Kansas City, Kansas, and Wyandotte county have operated under a Unified Government since 1997 and Lawrence and Douglas County share a health department, but the new congressional map would split that territory for federal election purposes.
Ad Astra would move 112,661 Wyandotte County residents and 94,934 Lawrence residents to different districts — far and away the largest geographical areas affected by changes under Ad Astra 2.
Stanford University Political Science Professor Dr. Jonathan Rodden, a renowned political geography and redistricting researcher, determined that the legislature’s map fails to abide by its own redistricting guidelines for compactness, preservation of political subdivision (e.g. cities, counties, etc.) and retention of previous districts.
Importantly, Rodden’s analysis found that “Ad Astra 2 relocates more Black, Hispanic, and Native American Kansans” compared to alternatives — a form of gerrymander called “cracking,” which happens when non-compact districts are drawn to “divide geographically proximate minority communities.”
“Ad Astra 2 has high levels of racial dislocation,” Klapper concluded, relying on Rodden’s analysis. “Specifically, minority voters who live along the border of CDs (congressional districts) 2 and 3 in Wyandotte and Johnson Counties experience high levels of racial dislocation.”
Kansas has become an increasingly reliable GOP stronghold in the last two decades, according to University of Kansas Political Science Professor Dr. Patrick Miller, but the fact that a Democrat won three of the last five gubernatorial elections in the state shows the relative competitiveness within Kansas.

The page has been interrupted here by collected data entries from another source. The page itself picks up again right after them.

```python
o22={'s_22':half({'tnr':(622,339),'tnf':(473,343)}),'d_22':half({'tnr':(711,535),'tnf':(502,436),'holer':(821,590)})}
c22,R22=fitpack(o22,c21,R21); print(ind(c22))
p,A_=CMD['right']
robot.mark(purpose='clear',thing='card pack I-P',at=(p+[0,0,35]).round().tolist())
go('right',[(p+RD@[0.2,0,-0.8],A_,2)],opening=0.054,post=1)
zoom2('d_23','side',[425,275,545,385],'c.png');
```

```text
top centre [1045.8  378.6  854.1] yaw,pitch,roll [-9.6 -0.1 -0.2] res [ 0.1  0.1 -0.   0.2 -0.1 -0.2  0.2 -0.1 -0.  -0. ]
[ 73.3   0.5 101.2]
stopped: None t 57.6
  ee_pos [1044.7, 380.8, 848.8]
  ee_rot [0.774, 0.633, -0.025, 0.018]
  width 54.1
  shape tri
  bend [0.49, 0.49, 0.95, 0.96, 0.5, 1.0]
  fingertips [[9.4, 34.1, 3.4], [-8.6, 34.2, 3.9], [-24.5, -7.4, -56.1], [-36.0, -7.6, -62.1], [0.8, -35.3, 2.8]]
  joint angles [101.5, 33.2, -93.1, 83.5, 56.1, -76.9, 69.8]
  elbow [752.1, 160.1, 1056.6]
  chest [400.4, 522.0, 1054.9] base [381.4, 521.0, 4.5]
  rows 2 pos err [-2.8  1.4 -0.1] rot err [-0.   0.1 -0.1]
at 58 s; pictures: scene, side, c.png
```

The map also leaves Lawrence “with effectively no opportunity to influence the district’s electoral outcomes,” which effectively would suppress voter turnout and engagement, according to the testimony of Emporia State University Political Science Professor Dr. Michael A. Smith.
On balance, the changes result in a map that’s “underrepresentative of the coverall partisan composition of Kansas.”
By moving half of Wyandotte County to the 2nd District, while also scooping Lawrence from the 2nd District and placing it in the heavily rural and Republican 1st District, the legislature passed a map that “leans so strongly Republican that the notes of Democratic-leaning and minority residents from Wyandotte are diluted to practical electoral irrelevance.”
ACLU filed suit in along with 2 other consolidated cases in efforts to block Ad Astra 2.
Brett also added that the if passed the approved maps would have broken performance in crossover districts.
"There is a large segment of black and Hispanic voters that vote alongside or vote in similar patterns with white voters in northern Johnson County and sort of those population combined creates what's called a crossover district," said Brett,"And what this map did was basically break that performing crossover district as we call it, in half, and then move half of it, in a district where there aren’t those same performing crossover voters." said Brett
KSHB 41 News spoke with voters about the news. Mary Bask, a long time resident and voter in Wyandotte, says she is glad the ruling was struck down.
"I was happy that the judge struck it down because I don’t think it's fair to us voters to tell us where to vote and how to vote," she said. "It's not fair to the minorities, it's not fair to anybody."